Though there were security concerns at the time and Netflix had hired protection for Minhaj, he claimed that he’d never told anyone on the show about this letter. 

However, he has used this so-called white powder incident to harp victimhood on multiple occasions. In many interviews, he discussed the white powder incident without clarifying that the events he describes onstage, including his daughter’s hospitalisation, didn’t happen as he described.

When asked if he wasn’t manipulating the audience, Minhaj said, “No, I don’t think I’m manipulating. I think they are coming for the emotional roller-coaster ride.” He brazened it out saying, “To the people that are, like, ‘Yo, that is way too crazy to happen,’ I don’t care because yes, f–k yes—that’s the point.” 

On the issue of whether his portrayal of a traumatic experience involving his child or law enforcement entrapment was distasteful? Minhaj said, “It’s grounded in truth.”

When Malone asserted, “But it didn’t happen to you,” he replied, “I think what I’m ultimately trying to do is highlight all of those stories. Building to what I think is a pointed argument” as opposed to a “pointless riff” of jokes.

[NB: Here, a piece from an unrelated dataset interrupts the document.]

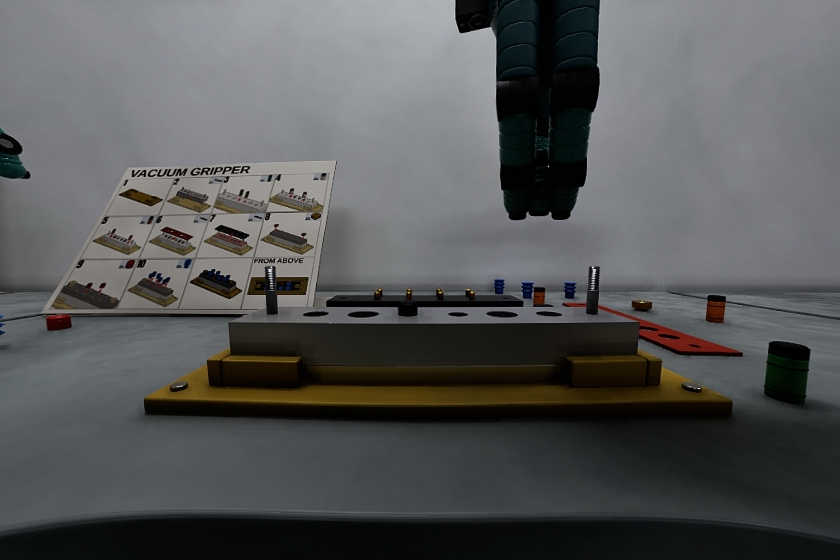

Similarly, he also concocted a story revolving around his meeting with Saudi delegates. He fabricated the timeline of actual events to insinuate that hours before the news of Jamal Khashoggi’s death aired, he had met with Saudi delegates despite reservations from his wife and others. 

In one podcast – on John Heilemann’s podcast earlier this year, Minhaj described his work as “the dynamic range that theatre and storytelling and comedy allow you to explore.”

The New Yorker report further goes on to expose that the comedian often excluded fact-checking staff and researchers to suit his “emotional truth”. 

According to former employees and researchers of the show “Patriot Act” which Minhaj hosts, they felt that Minhaj was dismissive of the fact-checking process. A female researcher said, “[Minhaj] just assembled people around him to make him appear different and much smarter and more thoughtful.”

They noted that Minhaj considered fact-checking a hindrance in the creative flow during a final rewrite, and would often ask a pair of female researchers to leave the writers’ room.

However, Minhaj denied these allegations claiming that each line and word was fact-checked at least 8-10 times. 

In the exhaustive list of lies, Minhaj also tweaked actual events and fabricated things to make racial discrimination claims. The New Yorker in its painstaking research established that he lied about his personal story involving a white girl and her family in which he claimed that the family discriminated against him because of his brown skin.  

The report highlights Minhaj’s extensive lies and his habitual offence of twisting facts/timelines and fabricating stories to present a perverted form of oppression stories in the guise of his real-life experiences. 

To sum it up, the report added that when it came to his stage shows, Minhaj told Clare Malone, “the emotional truth is first. The factual truth is secondary.”